Единственное, что мешало Кэтрин немедленно обручиться с Роном, было то, что он попросту не подозревал о ее существовании. Каждый раз, когда она проходила мимо него в коридоре школы, сердце ее начинало бешено биться. Она отчаянно пыталась придумать какую-нибудь умную и пикантную фразу, услышав которую, Рон пригласил бы ее на свидание. Однако стоило Кэтрин приблизиться к нему, ее тут же охватывало оцепенение, и они молча расходились в разные стороны. Как «Куин Мэри» и жалкая плоскодонка, думала Кэтрин, теряя всякую надежду.


Обострилась финансовая проблема. Семья Кэтрин уже три месяца не платила за квартиру, и их не выселили только потому, что хозяйка была очарована отцом Кэтрин и восхищалась его грандиозными планами и изобретениями. Теперь Кэтрин слушала отца с глубокой грустью. Он был по-прежнему весел и с оптимизмом смотрел в будущее, но ей не только резал глаз его потрепанный внешний вид, она научилась читать у него в душе. Удивительное и беззаботное очарование, с которым он всегда брался за дело, воодушевляя окружающих своим энтузиазмом, ушло безвозвратно. Сейчас он напоминал Кэтрин маленького мальчика в обличье мужчины средних лет, рассказывающего невероятные истории о светлом будущем, чтобы спрятать за ними позор своих прошлых неудач. Неоднократно она наблюдала, как он приглашал с десяток людей на обед в ресторан, а затем с веселым видом отводил одного из гостей в сторону и занимал у него деньги, чтобы оплатить счет за обед, включая, разумеется, и щедрые чаевые. Обязательно щедрые, потому что ему нужно было поддерживать репутацию. Однако, видя всю несерьезность его поведения и зная, каким безответственным и равнодушным к ней он был как отец, Кэтрин все-таки любила этого человека. Ей нравилось, что в мире мрачных, угрюмых людей он проявлял такой энтузиазм и излучал столь яркий свет. Он обладал этим бесценным даром и охотно делился им с окружающими.

В конце концов, рассуждала Кэтрин, со своими прекрасными мечтами, которые никогда не сбываются, он гораздо лучше матери, испытывающей страх перед всякой мечтой.

В апреле мать умерла от сердечного приступа. Кэтрин впервые столкнулась со смертью. Их небольшая квартира заполнилась друзьями и соседями, пришедшими выразить родственникам свои соболезнования.
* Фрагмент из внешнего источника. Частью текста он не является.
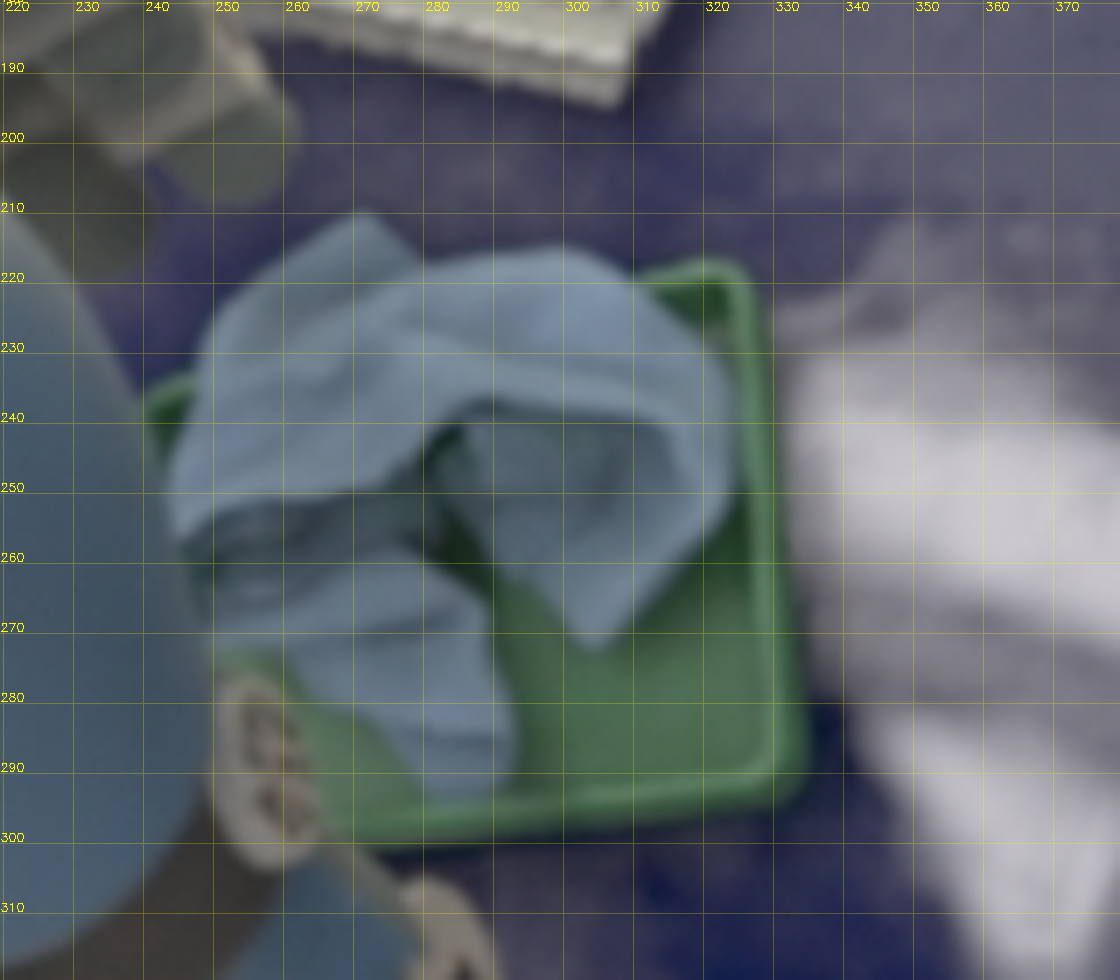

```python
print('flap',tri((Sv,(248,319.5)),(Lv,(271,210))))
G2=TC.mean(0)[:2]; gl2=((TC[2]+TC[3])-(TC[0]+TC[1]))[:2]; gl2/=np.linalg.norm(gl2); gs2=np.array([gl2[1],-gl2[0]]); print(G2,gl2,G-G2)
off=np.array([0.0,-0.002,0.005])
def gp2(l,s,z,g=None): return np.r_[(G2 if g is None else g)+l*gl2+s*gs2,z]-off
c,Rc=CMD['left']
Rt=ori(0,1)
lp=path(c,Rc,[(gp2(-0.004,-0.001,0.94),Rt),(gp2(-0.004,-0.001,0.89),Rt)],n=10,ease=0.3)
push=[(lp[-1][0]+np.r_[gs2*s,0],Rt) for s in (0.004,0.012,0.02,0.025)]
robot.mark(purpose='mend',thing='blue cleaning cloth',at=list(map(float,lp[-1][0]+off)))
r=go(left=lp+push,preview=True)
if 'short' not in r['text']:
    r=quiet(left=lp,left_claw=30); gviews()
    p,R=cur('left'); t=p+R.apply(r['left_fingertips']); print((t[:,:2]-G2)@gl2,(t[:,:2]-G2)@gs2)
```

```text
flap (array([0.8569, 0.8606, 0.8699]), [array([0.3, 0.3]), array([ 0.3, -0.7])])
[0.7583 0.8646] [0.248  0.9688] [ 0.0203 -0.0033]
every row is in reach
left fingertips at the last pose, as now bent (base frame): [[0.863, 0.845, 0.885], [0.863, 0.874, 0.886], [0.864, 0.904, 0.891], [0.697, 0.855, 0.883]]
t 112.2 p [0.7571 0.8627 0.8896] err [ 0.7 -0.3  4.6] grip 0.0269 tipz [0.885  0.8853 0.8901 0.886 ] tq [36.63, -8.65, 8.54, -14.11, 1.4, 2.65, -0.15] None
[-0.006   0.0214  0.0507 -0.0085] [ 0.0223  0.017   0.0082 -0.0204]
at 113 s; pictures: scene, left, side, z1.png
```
Сочувствовавшие шепотом произносили неискренние благочестивые фразы, как это всегда бывает, когда у кого-то в семье происходит несчастье.
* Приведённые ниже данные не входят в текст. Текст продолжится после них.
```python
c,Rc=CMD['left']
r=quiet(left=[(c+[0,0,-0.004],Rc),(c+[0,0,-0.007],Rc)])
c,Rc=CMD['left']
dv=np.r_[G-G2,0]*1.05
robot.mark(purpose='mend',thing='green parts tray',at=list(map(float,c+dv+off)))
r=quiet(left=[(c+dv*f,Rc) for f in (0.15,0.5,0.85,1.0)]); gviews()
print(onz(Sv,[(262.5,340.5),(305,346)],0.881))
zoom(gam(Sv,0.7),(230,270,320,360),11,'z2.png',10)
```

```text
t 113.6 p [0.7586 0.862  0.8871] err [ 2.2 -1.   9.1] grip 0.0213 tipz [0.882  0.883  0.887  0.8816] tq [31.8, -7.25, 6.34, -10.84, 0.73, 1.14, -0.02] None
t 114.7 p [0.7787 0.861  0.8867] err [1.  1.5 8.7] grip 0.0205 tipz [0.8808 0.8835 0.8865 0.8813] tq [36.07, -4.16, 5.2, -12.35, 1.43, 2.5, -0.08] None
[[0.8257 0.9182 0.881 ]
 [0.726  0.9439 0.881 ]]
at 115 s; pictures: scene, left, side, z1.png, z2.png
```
Смерть высосала из матери все соки, лишила ее каких бы то ни было признаков жизни и превратила во что-то крохотное и высохшее. А может быть, именно жизнь низвела ее до такого состояния, подумала Кэтрин. Она пыталась вспомнить хоть что-нибудь общее, что связывало их при жизни матери, те случаи, когда они вместе смеялись над чем-то, поверяли друг другу свои сокровенные тайны. Однако как она ни старалась, в ее воспоминаниях оставалось место лишь для отца, энергичного и веселого. Ей казалось, что жизнь матери была всего-навсего слабой тенью, исчезнувшей в солнечном свете памяти. Кэтрин смотрела на мать, лежащую в гробу и напоминающую восковую фигуру, одетую в простое черное платье с белым воротником, и думала, какая никчемная у нее была жизнь. Для чего она жила? И чувства, обуревавшие Кэтрин несколько лет назад, вновь нахлынули на нее. Она твердо решила чего-то добиться в жизни, стать личностью, оставить по себе память в мире, чтобы не закончить свой земной путь в безымянной могиле, когда мир не будет ни знать, ни интересоваться тем, что на свете когда-то жила Кэтрин Александер, которая потом умерла и была предана земле.
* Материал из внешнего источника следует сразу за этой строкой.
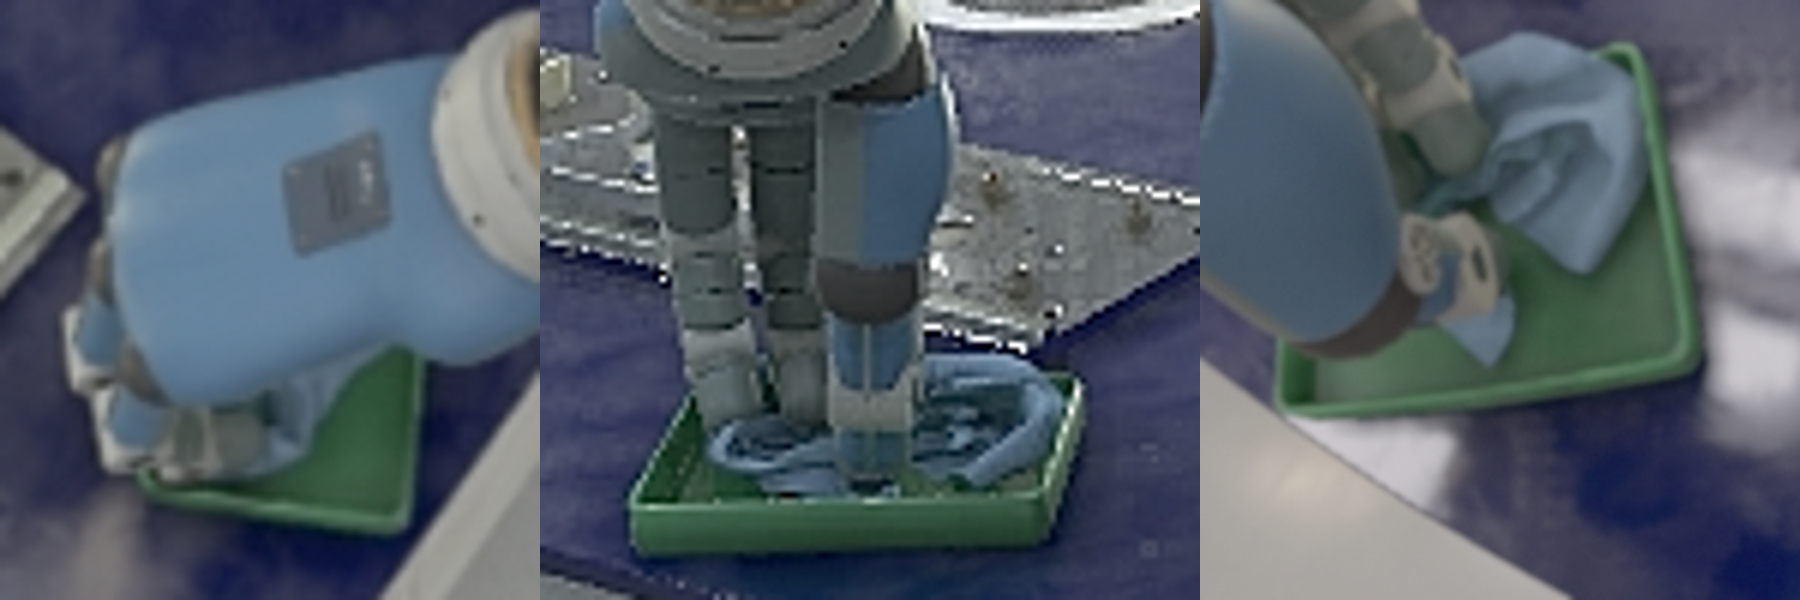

Из Омахи на похороны прилетели дядя Ральф и его жена Полин. Ральф был на десять лет моложе отца Кэтрин и совершенно не похож на брата. Он занимался доставкой витаминов по почтовым заказам и сделался преуспевающим бизнесменом. Это был крупный мужчина плотного телосложения с квадратными плечами, квадратной челюстью, квадратным подбородком и, по твердому убеждению Кэтрин, с квадратными мозгами. Его жена напоминала птичку, которая постоянно щебечет и машет крылышками. Они были вполне приличными людьми, и Кэтрин знала, что дядя одалживал своему брату много денег, но чувствовала, что у нее нет с ними ничего общего. Подобно матери Кэтрин, это были люди без мечты.

После похорон дядя Ральф сказал, что хочет поговорить с Кэтрин и отцом. Они уселись в крохотной гостиной их квартиры. Полин перепархивала с места на место, держа в руках поднос с кофе и домашним печеньем.

— Я знаю, что у тебя тяжелое материальное положение, — обратился дядя Ральф к брату. — Ты витаешь в облаках и всегда был мечтателем. Но ты — мой брат. Я не могу позволить тебе пропасть. Мы тут посоветовались с Полин, и я хочу, чтобы ты работал со мной.

— В Омахе?

— У тебя будет постоянный, хороший заработок, и вы с Кэтрин сможете жить у нас. Места в доме хватит.

У Кэтрин замерло сердце. Омаха! Ведь это конец всем ее мечтам!

— Мне надо подумать, — ответил отец.

— Мы уезжаем шестичасовым поездом, — сказал дядя Ральф. — Дай мне знать до нашего отъезда.

Когда Кэтрин с отцом остались одни, отец застонал:

— Омаха! Держу пари, что там нет даже приличной парикмахерской!

Однако Кэтрин понимала, что он устроил это представление только ради нее. Есть там приличная парикмахерская или нет, выбора у него не было. Жизнь наконец поймала его в ловушку. Не сломит ли это его духа, беспокоилась Кэтрин. Ведь ему нужно будет каждый день в установленные часы сидеть на постоянной и скучной работе. Он станет похож на вольную птицу, которую поймали и посадили в клетку. Она бьется крыльями о прутья и умирает в неволе. Самой же Кэтрин теперь придется забыть о Северозападном университете. Она обратилась за стипендией, но ответа не получила. Во второй половине дня отец позвонил брату и сказал, что принимает его предложение.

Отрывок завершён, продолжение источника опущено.